Period two is between Election Day and when someone is called. If it’s not called the first day, that’s going to be insane. Biden is in charge of the federal apparatus; governors have their own law enforcement statuses, and we’d better be ready for that. We’d better be ready to take states to court that are using state law enforcement in violation of due process and the protection of laws of equal access. We need Biden to own this.
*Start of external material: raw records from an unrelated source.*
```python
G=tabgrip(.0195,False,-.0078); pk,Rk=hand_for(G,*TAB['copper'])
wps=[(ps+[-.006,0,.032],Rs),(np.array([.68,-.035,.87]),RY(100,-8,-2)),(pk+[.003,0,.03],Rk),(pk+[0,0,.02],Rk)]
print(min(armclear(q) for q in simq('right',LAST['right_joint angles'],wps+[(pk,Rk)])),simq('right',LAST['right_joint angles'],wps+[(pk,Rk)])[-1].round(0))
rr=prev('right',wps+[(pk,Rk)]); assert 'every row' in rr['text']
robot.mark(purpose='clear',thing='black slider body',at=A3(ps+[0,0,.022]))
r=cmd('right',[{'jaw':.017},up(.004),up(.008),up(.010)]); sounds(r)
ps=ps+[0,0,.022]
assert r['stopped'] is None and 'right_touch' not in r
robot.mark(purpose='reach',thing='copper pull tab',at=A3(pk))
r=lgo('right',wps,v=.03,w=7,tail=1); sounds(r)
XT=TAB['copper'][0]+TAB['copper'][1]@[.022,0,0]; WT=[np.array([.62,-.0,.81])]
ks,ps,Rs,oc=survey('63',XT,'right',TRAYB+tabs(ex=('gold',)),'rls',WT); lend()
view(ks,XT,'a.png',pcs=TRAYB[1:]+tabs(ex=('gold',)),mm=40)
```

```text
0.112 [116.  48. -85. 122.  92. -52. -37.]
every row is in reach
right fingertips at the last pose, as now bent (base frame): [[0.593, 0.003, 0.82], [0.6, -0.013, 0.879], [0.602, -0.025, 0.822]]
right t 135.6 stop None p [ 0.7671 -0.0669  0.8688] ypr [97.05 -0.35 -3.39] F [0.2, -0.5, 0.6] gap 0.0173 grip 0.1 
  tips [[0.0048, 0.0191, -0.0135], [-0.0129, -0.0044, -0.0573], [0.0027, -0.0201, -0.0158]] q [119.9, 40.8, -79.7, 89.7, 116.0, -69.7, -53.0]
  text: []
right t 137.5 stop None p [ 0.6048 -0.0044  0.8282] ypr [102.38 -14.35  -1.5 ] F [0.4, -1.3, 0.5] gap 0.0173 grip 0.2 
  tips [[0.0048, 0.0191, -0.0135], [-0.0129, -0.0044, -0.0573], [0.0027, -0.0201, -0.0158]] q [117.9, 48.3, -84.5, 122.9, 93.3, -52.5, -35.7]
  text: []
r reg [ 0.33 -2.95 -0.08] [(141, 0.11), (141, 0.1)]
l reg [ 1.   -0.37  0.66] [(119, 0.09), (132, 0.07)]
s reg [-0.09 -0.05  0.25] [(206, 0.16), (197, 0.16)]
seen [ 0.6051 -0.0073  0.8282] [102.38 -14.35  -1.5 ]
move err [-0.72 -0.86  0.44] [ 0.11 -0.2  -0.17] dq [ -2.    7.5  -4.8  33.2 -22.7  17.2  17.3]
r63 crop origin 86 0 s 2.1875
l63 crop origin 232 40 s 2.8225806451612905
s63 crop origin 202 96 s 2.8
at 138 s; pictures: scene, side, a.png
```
The third period is who wins. So let’s say it’s Trump. Do the institutions hold? I doubt it. I think that this is a once-in-a-lifetime election, a once-in-a-nationtime election. If Biden wins, then we have to anticipate that Trump only has two narratives left. One is: He’s in jail. The other is: He’s the victim. He’s going to pick the latter. The one way that you create this narrative is to create a lot of mayhem. And that scenario, we’re not talking about enough. I know it’s hard for people to imagine, but Biden could very much win. Trump continues to be Trump, and the only thing he has is to bring it all down, right? We know that, and we know that right now. So how do we protect ourselves through a variety of means?

This is very much a good news bad news situation, with the same fact — Trump is getting increasingly desperate — being both the good and bad news.

We need to be ready for violence, which ultimately means being ready to respond to it with more.